Tuesday, December 17, 2013

Stress

Imagine, if you will, a brushed steel bar about 30 cm long and 6 cm by 6 cm thick square. You have it in your hands. It is heavy. You consider the bar, hefting it in your hands. You hold either end in both hands between thumb and fingers, as one would hold a sandwich.
Slowly, you attempt to bend the bar. You know it's impossible for you to bend the bar, but you do it anyway.

Now. You can see a "heat map" of where the stress is applied, where the iron and carbon atoms at the bend point at the top of the bar are struggling against ripping apart.

I like this definition of stress, that despite the fact that you can see no movement in the bar, there are still forces at work inside the metal, forces that will, given enough energy, tear the bar apart. I'm always fascinated by the thought that without any visual cues, something is falling apart. Like a glacier falling into the sea.

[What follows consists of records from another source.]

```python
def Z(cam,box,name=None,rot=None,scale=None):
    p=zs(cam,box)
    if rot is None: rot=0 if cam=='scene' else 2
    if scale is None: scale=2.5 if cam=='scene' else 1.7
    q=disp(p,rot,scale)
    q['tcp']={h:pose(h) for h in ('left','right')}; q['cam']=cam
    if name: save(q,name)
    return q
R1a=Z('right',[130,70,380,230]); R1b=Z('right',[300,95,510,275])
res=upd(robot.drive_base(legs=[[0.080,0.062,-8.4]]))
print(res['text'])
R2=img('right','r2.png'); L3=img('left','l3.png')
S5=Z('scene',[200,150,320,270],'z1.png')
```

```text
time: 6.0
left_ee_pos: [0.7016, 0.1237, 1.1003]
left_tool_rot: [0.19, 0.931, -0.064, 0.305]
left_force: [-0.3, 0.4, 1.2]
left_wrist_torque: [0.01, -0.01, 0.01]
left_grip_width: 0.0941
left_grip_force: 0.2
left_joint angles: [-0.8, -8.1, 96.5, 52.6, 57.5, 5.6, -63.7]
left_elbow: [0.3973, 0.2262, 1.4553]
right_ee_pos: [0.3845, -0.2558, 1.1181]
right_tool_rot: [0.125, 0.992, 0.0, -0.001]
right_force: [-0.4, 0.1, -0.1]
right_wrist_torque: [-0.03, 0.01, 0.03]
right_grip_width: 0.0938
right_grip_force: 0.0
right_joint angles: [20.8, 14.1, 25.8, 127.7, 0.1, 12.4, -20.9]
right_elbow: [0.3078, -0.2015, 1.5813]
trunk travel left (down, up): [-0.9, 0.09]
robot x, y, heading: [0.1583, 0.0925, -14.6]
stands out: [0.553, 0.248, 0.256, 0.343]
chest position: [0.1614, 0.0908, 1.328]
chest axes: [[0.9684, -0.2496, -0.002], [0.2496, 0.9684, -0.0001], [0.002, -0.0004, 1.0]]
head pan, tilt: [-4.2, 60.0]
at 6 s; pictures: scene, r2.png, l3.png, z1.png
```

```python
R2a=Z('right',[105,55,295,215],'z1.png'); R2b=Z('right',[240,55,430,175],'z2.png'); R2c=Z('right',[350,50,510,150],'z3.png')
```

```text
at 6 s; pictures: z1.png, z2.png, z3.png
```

Huge chunks of ice gradually, slowly, cracking and breaking apart, until one last, tiny piece of it finally breaks away from the main body and the whole berg collapses into the ocean.

I have been stressed lately. With regular things, I guess. Money is tight. Housemates are getting on my nerves. College work is plentiful. My bike's rear tire went flat during the day, somehow after I got to college, and won't pump back up, so I assume it's burst. How the fuck does that even happen. I have a presentation for my project work tomorrow, the format of which is bothering me: We have to stand beside posters we made up of our work while bigwigs from the national engineering conclave asks us questions about them. I mean, come on. Posters. What are we, 12?
I am in dire need of winding down, I need a good drunken house party with all my mates, I haven't slept properly in days.

I feel like I'm in a spiral and I need to find purchase on the sides and start climbing back up.